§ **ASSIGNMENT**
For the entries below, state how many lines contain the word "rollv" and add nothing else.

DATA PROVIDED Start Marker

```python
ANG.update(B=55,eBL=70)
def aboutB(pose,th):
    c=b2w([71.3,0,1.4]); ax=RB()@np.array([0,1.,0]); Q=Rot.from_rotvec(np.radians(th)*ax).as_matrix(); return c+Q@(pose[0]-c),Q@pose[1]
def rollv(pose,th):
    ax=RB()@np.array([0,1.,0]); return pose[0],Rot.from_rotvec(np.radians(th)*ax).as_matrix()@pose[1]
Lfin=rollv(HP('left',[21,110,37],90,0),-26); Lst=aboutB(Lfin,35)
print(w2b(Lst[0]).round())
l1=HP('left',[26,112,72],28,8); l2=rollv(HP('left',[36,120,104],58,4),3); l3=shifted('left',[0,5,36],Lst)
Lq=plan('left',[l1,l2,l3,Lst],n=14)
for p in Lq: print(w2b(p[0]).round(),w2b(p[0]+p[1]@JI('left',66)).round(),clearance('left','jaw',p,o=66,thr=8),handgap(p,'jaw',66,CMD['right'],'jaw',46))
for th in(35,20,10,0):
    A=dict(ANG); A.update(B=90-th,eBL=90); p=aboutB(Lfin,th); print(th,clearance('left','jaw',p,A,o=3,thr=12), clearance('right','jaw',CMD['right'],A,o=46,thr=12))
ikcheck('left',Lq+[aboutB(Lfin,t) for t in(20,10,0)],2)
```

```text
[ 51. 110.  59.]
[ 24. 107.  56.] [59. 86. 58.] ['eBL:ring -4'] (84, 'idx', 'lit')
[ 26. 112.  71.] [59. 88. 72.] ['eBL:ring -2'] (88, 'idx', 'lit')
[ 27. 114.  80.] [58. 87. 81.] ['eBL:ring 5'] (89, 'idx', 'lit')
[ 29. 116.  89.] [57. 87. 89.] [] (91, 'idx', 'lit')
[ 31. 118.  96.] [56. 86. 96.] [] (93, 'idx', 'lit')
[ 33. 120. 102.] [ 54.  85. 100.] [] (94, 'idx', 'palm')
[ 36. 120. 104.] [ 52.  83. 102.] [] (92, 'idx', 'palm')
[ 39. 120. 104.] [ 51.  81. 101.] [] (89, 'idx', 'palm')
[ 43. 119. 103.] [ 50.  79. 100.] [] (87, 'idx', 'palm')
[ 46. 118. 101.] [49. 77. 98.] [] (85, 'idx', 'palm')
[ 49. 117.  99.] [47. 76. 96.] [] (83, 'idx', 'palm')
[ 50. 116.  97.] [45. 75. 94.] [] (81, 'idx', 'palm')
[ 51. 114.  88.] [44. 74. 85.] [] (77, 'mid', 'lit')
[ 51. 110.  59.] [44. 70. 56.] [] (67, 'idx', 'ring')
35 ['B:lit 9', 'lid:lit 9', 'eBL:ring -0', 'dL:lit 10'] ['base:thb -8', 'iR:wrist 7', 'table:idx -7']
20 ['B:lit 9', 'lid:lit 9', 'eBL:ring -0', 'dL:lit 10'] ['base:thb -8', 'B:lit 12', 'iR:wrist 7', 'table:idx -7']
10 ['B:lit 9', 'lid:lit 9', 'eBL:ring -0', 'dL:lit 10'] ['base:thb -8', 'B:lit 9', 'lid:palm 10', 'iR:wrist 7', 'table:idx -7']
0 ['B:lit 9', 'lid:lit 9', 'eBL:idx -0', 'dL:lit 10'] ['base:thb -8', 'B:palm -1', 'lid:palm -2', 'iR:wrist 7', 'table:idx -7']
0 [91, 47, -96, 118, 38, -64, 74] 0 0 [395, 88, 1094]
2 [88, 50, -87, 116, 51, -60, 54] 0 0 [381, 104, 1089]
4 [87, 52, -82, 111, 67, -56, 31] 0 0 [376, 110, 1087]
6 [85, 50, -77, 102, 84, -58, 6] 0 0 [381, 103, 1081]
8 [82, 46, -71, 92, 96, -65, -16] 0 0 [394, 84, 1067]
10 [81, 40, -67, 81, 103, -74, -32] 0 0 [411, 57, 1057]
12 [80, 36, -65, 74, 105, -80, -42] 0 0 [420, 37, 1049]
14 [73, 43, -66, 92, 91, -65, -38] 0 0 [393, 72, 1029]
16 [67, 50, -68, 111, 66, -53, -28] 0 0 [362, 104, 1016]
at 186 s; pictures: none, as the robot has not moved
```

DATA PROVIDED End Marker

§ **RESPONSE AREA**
3